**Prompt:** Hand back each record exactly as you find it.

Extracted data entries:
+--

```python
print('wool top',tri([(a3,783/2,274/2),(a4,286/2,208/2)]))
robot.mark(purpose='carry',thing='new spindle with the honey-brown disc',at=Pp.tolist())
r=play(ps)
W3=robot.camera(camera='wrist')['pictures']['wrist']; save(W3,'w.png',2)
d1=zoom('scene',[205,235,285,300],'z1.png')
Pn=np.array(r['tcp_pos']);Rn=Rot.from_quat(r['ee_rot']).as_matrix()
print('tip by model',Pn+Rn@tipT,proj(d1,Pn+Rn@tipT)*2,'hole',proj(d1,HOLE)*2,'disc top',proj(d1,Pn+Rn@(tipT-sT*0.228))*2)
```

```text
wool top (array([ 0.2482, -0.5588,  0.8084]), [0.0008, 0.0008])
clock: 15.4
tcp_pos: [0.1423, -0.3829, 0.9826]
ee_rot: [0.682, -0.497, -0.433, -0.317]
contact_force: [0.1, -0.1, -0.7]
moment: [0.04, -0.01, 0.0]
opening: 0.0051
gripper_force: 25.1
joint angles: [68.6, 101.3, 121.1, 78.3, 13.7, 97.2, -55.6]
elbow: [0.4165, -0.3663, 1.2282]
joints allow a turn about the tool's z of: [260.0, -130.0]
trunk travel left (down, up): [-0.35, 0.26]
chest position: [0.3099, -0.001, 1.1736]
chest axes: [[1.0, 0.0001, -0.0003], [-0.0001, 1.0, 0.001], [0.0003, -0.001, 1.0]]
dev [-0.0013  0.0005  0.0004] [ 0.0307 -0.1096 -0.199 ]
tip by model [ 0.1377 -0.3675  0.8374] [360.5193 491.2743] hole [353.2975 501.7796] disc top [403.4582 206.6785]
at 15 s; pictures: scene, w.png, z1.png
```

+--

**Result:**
```python
print('wool top',tri([(a3,783/2,274/2),(a4,286/2,208/2)]))
robot.mark(purpose='carry',thing='new spindle with the honey-brown disc',at=Pp.tolist())
r=play(ps)
W3=robot.camera(camera='wrist')['pictures']['wrist']; save(W3,'w.png',2)
d1=zoom('scene',[205,235,285,300],'z1.png')
Pn=np.array(r['tcp_pos']);Rn=Rot.from_quat(r['ee_rot']).as_matrix()
print('tip by model',Pn+Rn@tipT,proj(d1,Pn+Rn@tipT)*2,'hole',proj(d1,HOLE)*2,'disc top',proj(d1,Pn+Rn@(tipT-sT*0.228))*2)
```

```text
wool top (array([ 0.2482, -0.5588,  0.8084]), [0.0008, 0.0008])
clock: 15.4
tcp_pos: [0.1423, -0.3829, 0.9826]
ee_rot: [0.682, -0.497, -0.433, -0.317]
contact_force: [0.1, -0.1, -0.7]
moment: [0.04, -0.01, 0.0]
opening: 0.0051
gripper_force: 25.1
joint angles: [68.6, 101.3, 121.1, 78.3, 13.7, 97.2, -55.6]
elbow: [0.4165, -0.3663, 1.2282]
joints allow a turn about the tool's z of: [260.0, -130.0]
trunk travel left (down, up): [-0.35, 0.26]
chest position: [0.3099, -0.001, 1.1736]
chest axes: [[1.0, 0.0001, -0.0003], [-0.0001, 1.0, 0.001], [0.0003, -0.001, 1.0]]
dev [-0.0013  0.0005  0.0004] [ 0.0307 -0.1096 -0.199 ]
tip by model [ 0.1377 -0.3675  0.8374] [360.5193 491.2743] hole [353.2975 501.7796] disc top [403.4582 206.6785]
at 15 s; pictures: scene, w.png, z1.png
```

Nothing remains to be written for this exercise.